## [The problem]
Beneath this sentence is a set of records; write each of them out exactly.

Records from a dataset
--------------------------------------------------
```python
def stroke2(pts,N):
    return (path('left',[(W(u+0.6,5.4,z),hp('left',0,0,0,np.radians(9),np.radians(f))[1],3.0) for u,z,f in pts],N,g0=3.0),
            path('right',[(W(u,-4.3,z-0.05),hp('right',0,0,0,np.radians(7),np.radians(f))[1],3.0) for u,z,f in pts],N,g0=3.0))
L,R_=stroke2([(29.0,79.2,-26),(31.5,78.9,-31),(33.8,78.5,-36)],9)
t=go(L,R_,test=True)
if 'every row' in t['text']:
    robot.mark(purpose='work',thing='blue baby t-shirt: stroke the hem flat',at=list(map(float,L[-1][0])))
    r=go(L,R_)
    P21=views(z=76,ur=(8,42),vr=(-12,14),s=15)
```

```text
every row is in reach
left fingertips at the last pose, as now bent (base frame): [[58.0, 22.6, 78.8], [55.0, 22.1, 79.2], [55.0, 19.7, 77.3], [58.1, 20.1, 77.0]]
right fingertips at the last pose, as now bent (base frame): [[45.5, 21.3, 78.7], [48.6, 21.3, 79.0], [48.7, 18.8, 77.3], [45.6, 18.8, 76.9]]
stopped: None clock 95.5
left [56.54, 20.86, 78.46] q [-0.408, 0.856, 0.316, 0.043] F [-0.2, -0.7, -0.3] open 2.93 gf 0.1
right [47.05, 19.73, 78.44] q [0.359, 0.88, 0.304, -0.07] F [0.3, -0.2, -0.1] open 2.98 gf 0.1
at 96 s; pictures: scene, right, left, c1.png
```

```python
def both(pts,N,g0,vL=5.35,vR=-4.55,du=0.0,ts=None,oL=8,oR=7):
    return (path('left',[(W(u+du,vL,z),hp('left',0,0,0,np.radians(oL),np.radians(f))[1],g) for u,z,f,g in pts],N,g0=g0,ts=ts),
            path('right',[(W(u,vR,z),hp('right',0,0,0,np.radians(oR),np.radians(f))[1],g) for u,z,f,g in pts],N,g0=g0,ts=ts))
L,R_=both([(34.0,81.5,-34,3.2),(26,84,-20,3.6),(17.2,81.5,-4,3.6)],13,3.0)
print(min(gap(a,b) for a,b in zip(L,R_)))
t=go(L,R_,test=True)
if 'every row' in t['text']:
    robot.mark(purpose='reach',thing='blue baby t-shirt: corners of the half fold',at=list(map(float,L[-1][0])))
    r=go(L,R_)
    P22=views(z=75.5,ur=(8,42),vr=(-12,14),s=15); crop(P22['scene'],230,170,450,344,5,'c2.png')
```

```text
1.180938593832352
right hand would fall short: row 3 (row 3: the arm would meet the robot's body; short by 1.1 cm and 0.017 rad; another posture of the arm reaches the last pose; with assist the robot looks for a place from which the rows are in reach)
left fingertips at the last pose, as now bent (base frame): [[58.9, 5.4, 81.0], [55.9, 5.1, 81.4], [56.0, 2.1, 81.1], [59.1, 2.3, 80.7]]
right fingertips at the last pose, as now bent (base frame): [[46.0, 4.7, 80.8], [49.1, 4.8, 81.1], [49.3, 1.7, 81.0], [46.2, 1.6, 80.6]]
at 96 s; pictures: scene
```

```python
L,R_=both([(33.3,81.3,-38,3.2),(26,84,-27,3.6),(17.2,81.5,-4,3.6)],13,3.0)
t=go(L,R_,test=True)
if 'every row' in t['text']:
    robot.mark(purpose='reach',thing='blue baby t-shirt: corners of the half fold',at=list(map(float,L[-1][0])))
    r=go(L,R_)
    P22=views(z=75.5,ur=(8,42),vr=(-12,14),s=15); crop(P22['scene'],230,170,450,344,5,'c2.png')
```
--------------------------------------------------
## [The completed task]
```python
def stroke2(pts,N):
    return (path('left',[(W(u+0.6,5.4,z),hp('left',0,0,0,np.radians(9),np.radians(f))[1],3.0) for u,z,f in pts],N,g0=3.0),
            path('right',[(W(u,-4.3,z-0.05),hp('right',0,0,0,np.radians(7),np.radians(f))[1],3.0) for u,z,f in pts],N,g0=3.0))
L,R_=stroke2([(29.0,79.2,-26),(31.5,78.9,-31),(33.8,78.5,-36)],9)
t=go(L,R_,test=True)
if 'every row' in t['text']:
    robot.mark(purpose='work',thing='blue baby t-shirt: stroke the hem flat',at=list(map(float,L[-1][0])))
    r=go(L,R_)
    P21=views(z=76,ur=(8,42),vr=(-12,14),s=15)
```

```text
every row is in reach
left fingertips at the last pose, as now bent (base frame): [[58.0, 22.6, 78.8], [55.0, 22.1, 79.2], [55.0, 19.7, 77.3], [58.1, 20.1, 77.0]]
right fingertips at the last pose, as now bent (base frame): [[45.5, 21.3, 78.7], [48.6, 21.3, 79.0], [48.7, 18.8, 77.3], [45.6, 18.8, 76.9]]
stopped: None clock 95.5
left [56.54, 20.86, 78.46] q [-0.408, 0.856, 0.316, 0.043] F [-0.2, -0.7, -0.3] open 2.93 gf 0.1
right [47.05, 19.73, 78.44] q [0.359, 0.88, 0.304, -0.07] F [0.3, -0.2, -0.1] open 2.98 gf 0.1
at 96 s; pictures: scene, right, left, c1.png
```

```python
def both(pts,N,g0,vL=5.35,vR=-4.55,du=0.0,ts=None,oL=8,oR=7):
    return (path('left',[(W(u+du,vL,z),hp('left',0,0,0,np.radians(oL),np.radians(f))[1],g) for u,z,f,g in pts],N,g0=g0,ts=ts),
            path('right',[(W(u,vR,z),hp('right',0,0,0,np.radians(oR),np.radians(f))[1],g) for u,z,f,g in pts],N,g0=g0,ts=ts))
L,R_=both([(34.0,81.5,-34,3.2),(26,84,-20,3.6),(17.2,81.5,-4,3.6)],13,3.0)
print(min(gap(a,b) for a,b in zip(L,R_)))
t=go(L,R_,test=True)
if 'every row' in t['text']:
    robot.mark(purpose='reach',thing='blue baby t-shirt: corners of the half fold',at=list(map(float,L[-1][0])))
    r=go(L,R_)
    P22=views(z=75.5,ur=(8,42),vr=(-12,14),s=15); crop(P22['scene'],230,170,450,344,5,'c2.png')
```

```text
1.180938593832352
right hand would fall short: row 3 (row 3: the arm would meet the robot's body; short by 1.1 cm and 0.017 rad; another posture of the arm reaches the last pose; with assist the robot looks for a place from which the rows are in reach)
left fingertips at the last pose, as now bent (base frame): [[58.9, 5.4, 81.0], [55.9, 5.1, 81.4], [56.0, 2.1, 81.1], [59.1, 2.3, 80.7]]
right fingertips at the last pose, as now bent (base frame): [[46.0, 4.7, 80.8], [49.1, 4.8, 81.1], [49.3, 1.7, 81.0], [46.2, 1.6, 80.6]]
at 96 s; pictures: scene
```

```python
L,R_=both([(33.3,81.3,-38,3.2),(26,84,-27,3.6),(17.2,81.5,-4,3.6)],13,3.0)
t=go(L,R_,test=True)
if 'every row' in t['text']:
    robot.mark(purpose='reach',thing='blue baby t-shirt: corners of the half fold',at=list(map(float,L[-1][0])))
    r=go(L,R_)
    P22=views(z=75.5,ur=(8,42),vr=(-12,14),s=15); crop(P22['scene'],230,170,450,344,5,'c2.png')
```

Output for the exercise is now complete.